指揮者で、松本蟻ケ崎高校長の鳥谷越浩子さん(61)は「中学生と大人たちが楽しく歌い続けている姿を見てほしい」と多くの来場を呼びかけている。
「メンバーの中に、もっと歌いたい、もっとうまくなりたいという気持ちがどんどんと芽生えてきて、互いが高め合ってきた10年だった」と鳥谷越さん。
同合唱団は2016年に高校音楽教諭の鳥谷越さんが、自身が活動した長野西高校合唱班の同年代の仲間と、後に教員になって指導した同班の教え子たちに声をかけて結成。その後は北信地域で指導した教え子らもメンバーに加わるなど、今は20代から60代までの女性21人が参加する。大半が高校時代に全国大会を経験したこともあり、当初からずっと自分たちが成長できるような高みを目指して難曲に取り組んできた。毎年全日本合唱コンクールに挑戦し続け、21年には全国大会への出場を果たした。

今年度、市内中学校の部活動が終了し、地域移行されたことを受け、「大人の私たちにできることを」と、「使命感」を持って中学校合唱部の受け皿となる「ジュニア」部門を設立した。三陽中学校音楽教諭の鷹沢和(のどか)さん(25)が、団員だった縁で実現。鷹沢さんの指導の下、三陽中の生徒9人と桜ケ岡中の生徒2人が週の平日3日と土曜日に三陽中学校で活動している。本団大人たちとの合同練習もある。今回がジュニアにとっては初の定期演奏会で、単独で3曲を発表する。

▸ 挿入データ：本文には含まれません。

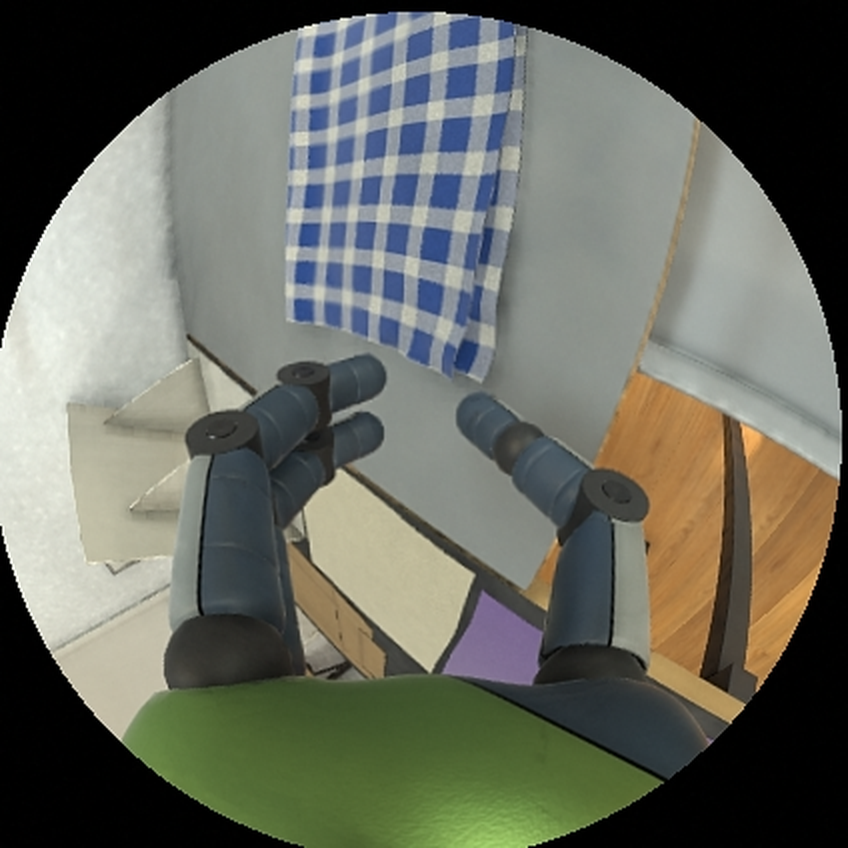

当日のプログラムは3部構成で計16曲を演奏。記念ステージの柱として、人気の若手作曲家土田豊貴さんへの委嘱作品「5人の女性歌人による恋の歌」(仮称)を初演。コンクールで歌った「野の墓碑銘」「知るや君」、演奏会副題の「愛をこめて花束を」などのポピュラー、「ボクはウタ」などジュニアとの合同演奏もある。

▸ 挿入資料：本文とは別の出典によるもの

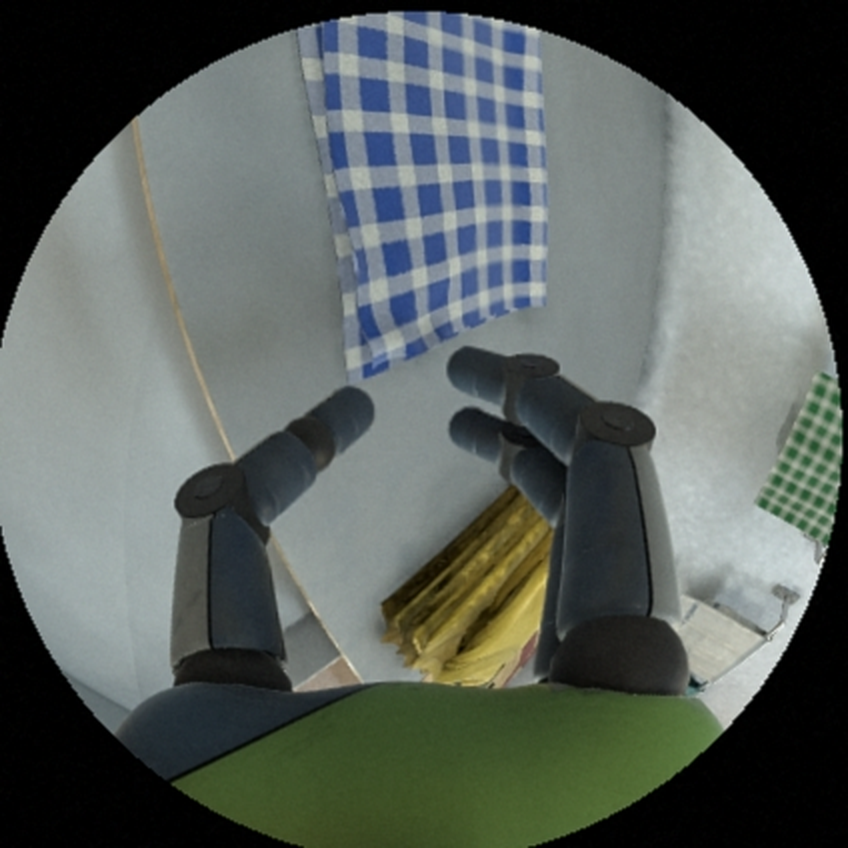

「合唱を続けられる自分たちの幸せ感を出して、みんなが笑顔になれるような歌声を響かせたい」とジュニア団員ら。「合唱団は、生活の豊かな彩り」という団員の堀内洋子さんは「お客さんがちょっと温かい気持ちで帰ってもらえるようなステージを届けたい」と笑顔を見せた。
公演は全席自由で入場料は一般1000円、高校生以下500円。当日券も同額。長野市芸術館チケットセンターで購入できる。